Aeba - Rebellion – Edens Asche

BACK IN TIME: recensione gentilmente concessa da Nihil Zine
#PER CHI AMA: Symph Black
Tedeschi e prodotti dalla Last Episode, non potevano far altro che black sinfonico. 'Rebellion – Eden Asche' è stato il secondo full length per gli AEBA che realizzarono nel 2001 un mattone di sessantasei e passa minuti di metal tendenzialmente aggressivo e discretamente suonato. Va subito segnalato l’utilizzo di una drum machine, benché le ritmiche siano assimilabili a quanto potrebbe fare un batterista in carne e ossa. I tempi sono in genere sostenuti ma non raggiungono mai velocità stratosferiche. A essi vorrebbero far da contraltare gli intermezzi atmosferici realizzati grazie ad arpeggi e tastiere, ma in verità non ho mai trovato troppo emozionanti questi stacchi, così come non mi è piaciuto granché il ruolo della tastierista. Le tastiere sembrano infatti un po' tagliate fuori dal songwriting, nonostante la presenza di questo strumento non sia relegata a qualche intervento. Alcune parti maestose–trionfali fanno la loro figura, va però detto che i sessantasei minuti di questo cd sono dati anche dall’eccessivo ripetersi di certi riffs e stacchi (soprattutto quelli più azzeccati), che finiscono così per venire a noia. Per questo, le canzoni risultano decisamente prolisse e meno varie di quanto la loro durata potrebbe far pensare o sperare (provare per credere: ascoltatevi la sesta traccia!).

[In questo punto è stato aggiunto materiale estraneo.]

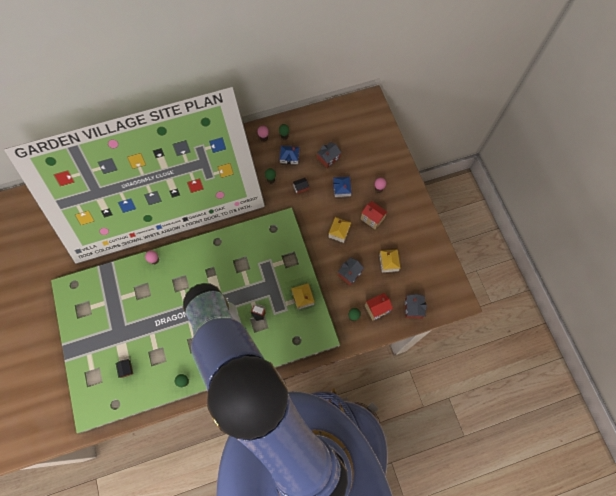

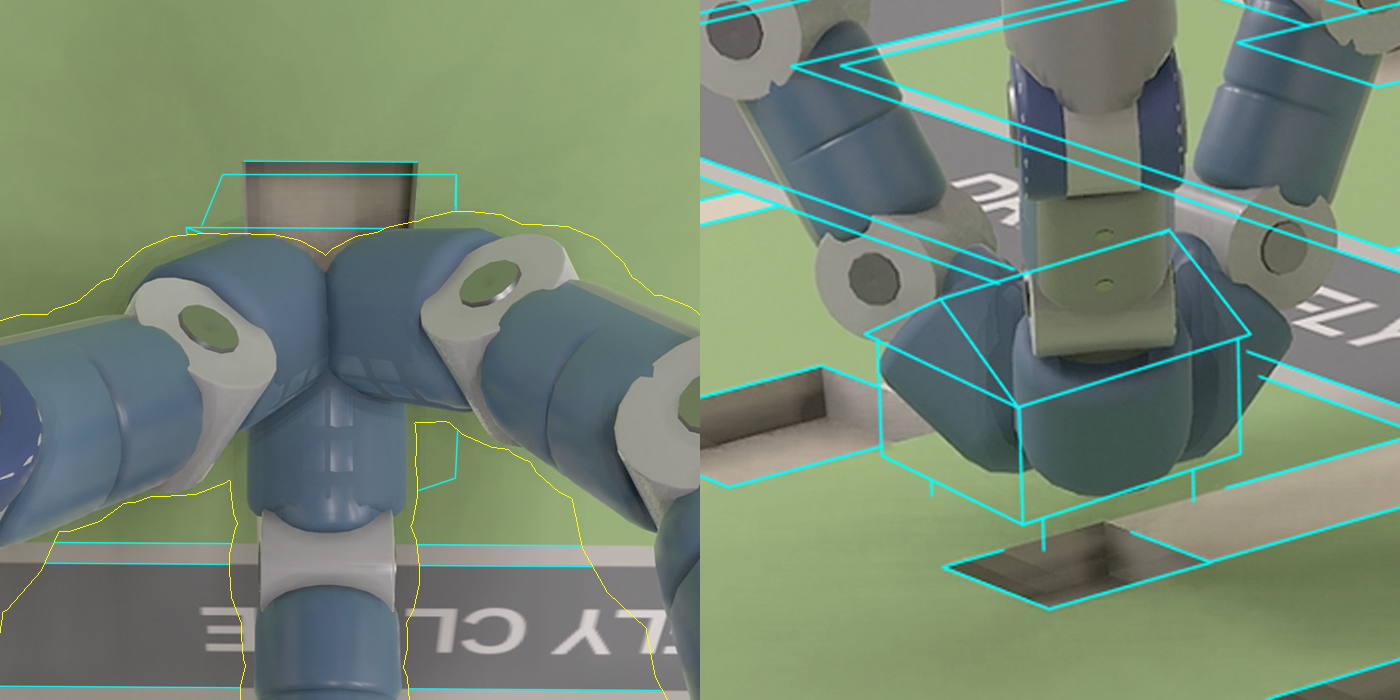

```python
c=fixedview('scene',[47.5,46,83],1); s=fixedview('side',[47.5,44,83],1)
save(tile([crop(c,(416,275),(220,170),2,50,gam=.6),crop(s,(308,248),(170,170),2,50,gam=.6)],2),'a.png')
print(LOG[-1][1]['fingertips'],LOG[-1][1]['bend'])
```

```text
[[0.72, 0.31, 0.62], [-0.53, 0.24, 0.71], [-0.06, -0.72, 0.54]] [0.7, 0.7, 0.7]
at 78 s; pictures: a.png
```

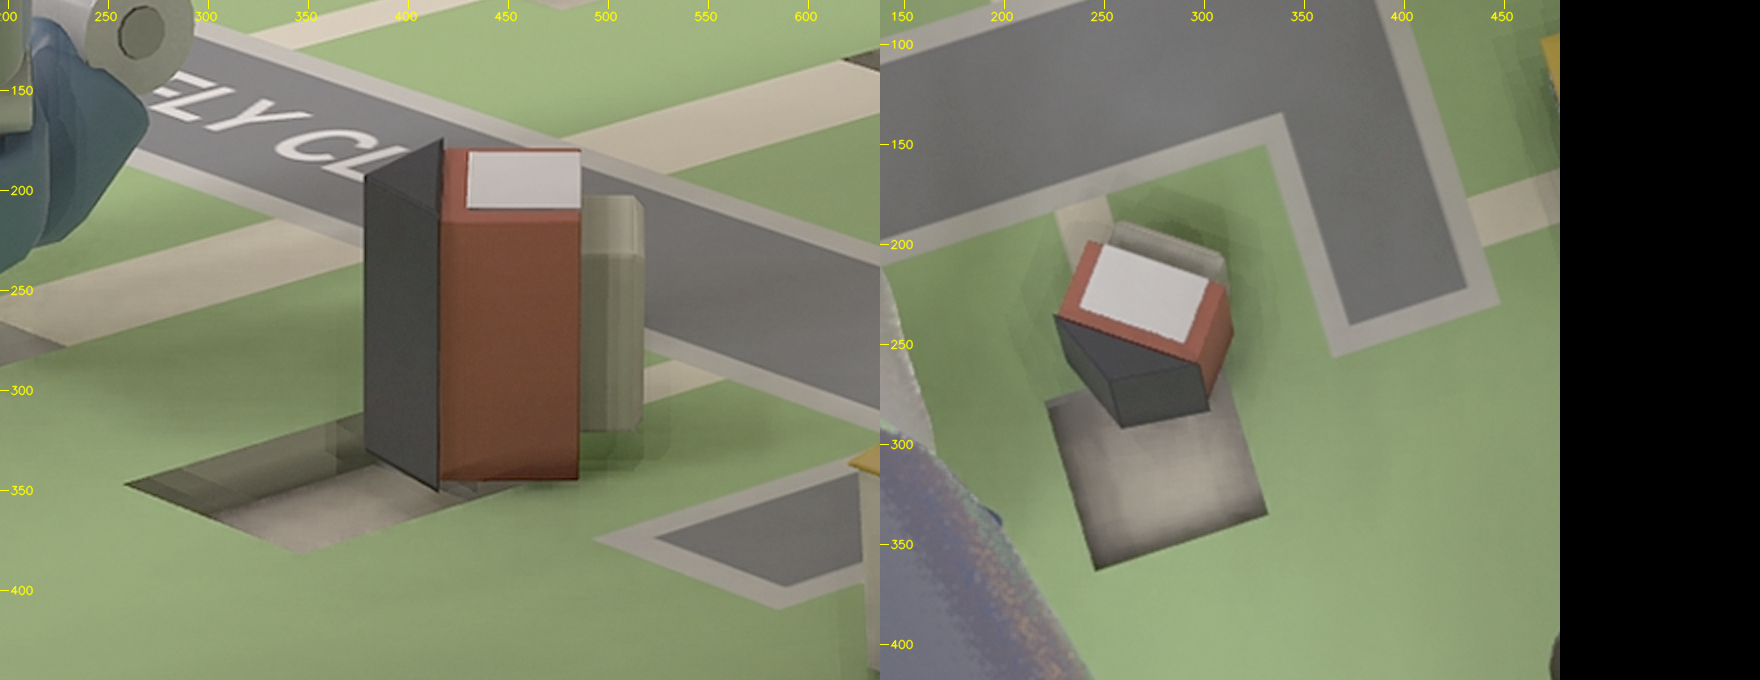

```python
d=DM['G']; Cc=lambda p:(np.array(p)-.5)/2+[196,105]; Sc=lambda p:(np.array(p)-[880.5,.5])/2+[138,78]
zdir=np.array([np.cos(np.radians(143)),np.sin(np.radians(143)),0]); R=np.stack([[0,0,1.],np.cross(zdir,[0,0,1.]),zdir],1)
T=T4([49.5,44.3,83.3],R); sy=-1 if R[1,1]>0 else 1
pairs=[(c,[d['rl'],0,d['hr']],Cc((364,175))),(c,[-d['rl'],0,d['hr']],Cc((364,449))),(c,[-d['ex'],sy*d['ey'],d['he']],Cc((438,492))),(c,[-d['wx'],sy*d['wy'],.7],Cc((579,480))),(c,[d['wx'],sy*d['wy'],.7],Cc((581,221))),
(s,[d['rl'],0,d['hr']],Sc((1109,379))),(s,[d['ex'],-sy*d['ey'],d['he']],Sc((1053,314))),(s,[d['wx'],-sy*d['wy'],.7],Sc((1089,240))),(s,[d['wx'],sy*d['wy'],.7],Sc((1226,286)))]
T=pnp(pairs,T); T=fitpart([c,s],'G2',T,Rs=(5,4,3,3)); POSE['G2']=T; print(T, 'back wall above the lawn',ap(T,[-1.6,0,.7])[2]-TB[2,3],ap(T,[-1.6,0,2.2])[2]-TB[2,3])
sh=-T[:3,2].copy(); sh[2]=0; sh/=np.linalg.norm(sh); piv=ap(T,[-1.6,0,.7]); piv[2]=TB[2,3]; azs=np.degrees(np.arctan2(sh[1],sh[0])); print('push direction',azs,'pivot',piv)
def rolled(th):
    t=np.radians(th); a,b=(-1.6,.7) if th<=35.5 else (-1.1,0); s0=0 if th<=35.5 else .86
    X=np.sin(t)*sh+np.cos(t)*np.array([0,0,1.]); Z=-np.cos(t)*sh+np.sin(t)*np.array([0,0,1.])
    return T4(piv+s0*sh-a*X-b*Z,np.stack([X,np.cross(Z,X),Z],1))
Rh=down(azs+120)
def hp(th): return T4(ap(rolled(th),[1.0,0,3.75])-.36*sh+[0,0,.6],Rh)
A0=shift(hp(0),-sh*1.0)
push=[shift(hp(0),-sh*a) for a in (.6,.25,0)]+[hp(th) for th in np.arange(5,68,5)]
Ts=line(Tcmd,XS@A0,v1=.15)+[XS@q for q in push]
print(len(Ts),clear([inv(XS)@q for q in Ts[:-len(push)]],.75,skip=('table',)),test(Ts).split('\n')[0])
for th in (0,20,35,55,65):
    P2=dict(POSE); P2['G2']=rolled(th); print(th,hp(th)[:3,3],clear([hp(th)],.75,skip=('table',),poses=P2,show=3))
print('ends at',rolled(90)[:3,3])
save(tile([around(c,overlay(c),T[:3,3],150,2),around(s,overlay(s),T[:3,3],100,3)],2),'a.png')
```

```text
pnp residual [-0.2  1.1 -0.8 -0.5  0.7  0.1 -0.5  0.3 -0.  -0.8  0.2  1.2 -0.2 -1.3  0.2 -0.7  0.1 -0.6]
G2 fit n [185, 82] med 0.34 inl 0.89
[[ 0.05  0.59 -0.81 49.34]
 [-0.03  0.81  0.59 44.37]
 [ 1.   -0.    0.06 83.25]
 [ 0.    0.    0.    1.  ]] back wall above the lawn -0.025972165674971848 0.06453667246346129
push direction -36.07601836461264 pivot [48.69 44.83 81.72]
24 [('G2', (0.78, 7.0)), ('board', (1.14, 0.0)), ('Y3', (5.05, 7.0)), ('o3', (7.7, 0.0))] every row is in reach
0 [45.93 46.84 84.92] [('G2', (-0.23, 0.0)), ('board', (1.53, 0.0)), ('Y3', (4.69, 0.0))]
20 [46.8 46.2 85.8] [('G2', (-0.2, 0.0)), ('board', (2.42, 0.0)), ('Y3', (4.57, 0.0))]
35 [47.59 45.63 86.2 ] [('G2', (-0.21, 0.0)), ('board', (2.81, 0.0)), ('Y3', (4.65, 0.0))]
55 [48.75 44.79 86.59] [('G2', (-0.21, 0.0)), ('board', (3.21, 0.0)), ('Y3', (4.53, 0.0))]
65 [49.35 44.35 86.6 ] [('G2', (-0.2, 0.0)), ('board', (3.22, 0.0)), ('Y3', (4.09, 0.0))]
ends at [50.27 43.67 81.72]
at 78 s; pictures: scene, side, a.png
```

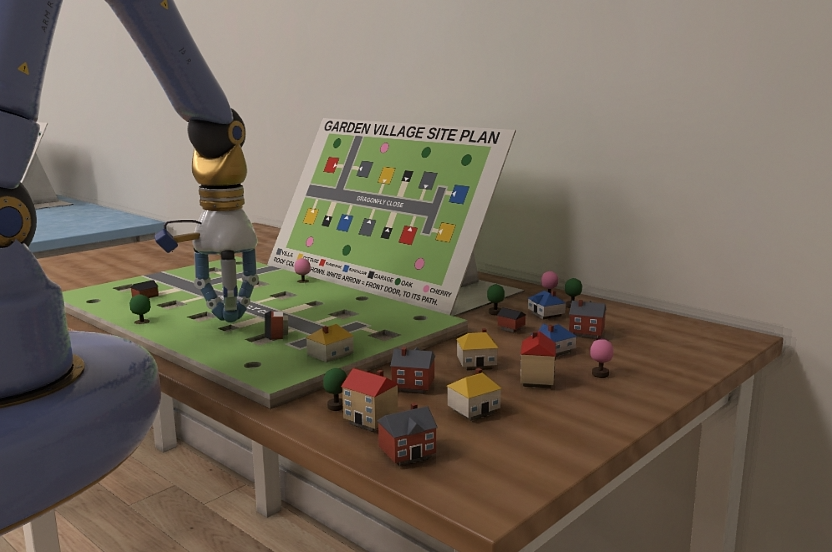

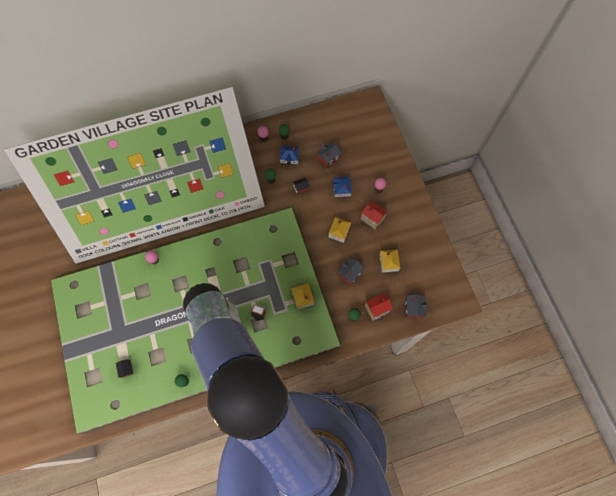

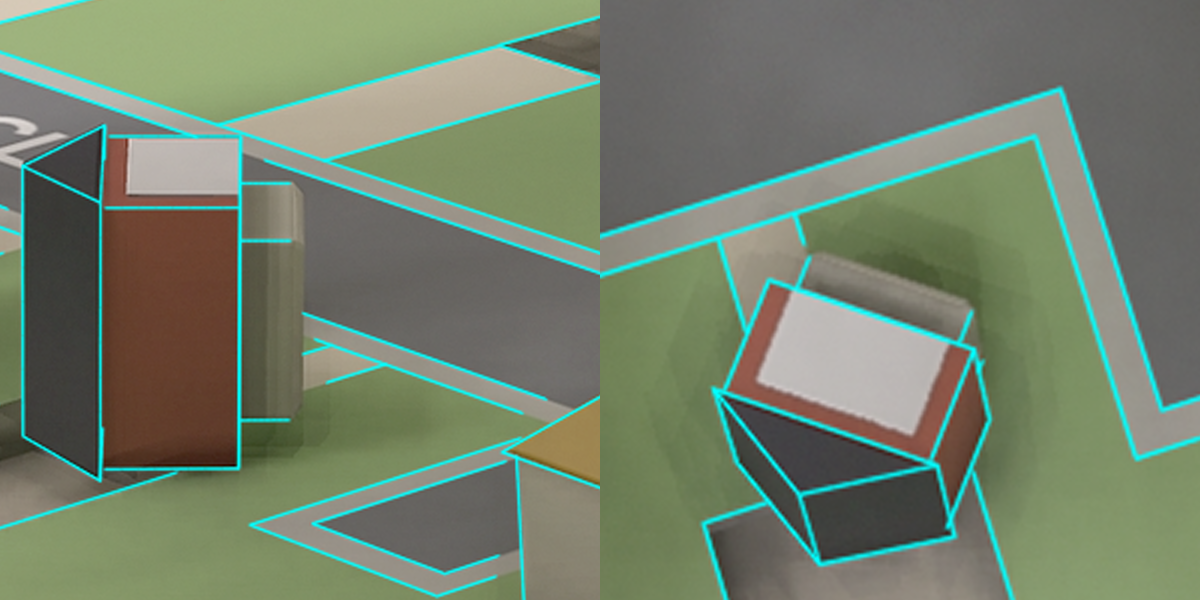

Nulla di eclatante le chitarre: potrebbero intrecciare meglio le rispettive linee, ma suonano invece spesso identiche. Le parti vocali, che si dividono i due chitarristi, non sono niente male, e le urla acute e ruvide o più roche nei momenti recitati, sembrano ben adattarsi alla musica. Senza aver mai avuto la pretesa di essere una new sensation o scopiazzare palesemente, questi AEBA cercavano in definitiva, di suonare symphonic black metal in maniera personale. Questo non sempre è riuscito, ma gli sforzi sono stati apprezzati. Una critica oggettiva va fatta anche alla produzione: nonostante gli strumenti si sentano singolarmente bene, manca quel tocco che renda coeso l’insieme e doni maggior compattezza, e quindi anche aggressività e potenza, al sound dei quattro teutonici. Chi ama parecchio il genere dovrebbe apprezzare; quanto agli altri, vi sfido ad arrivare fino in fondo.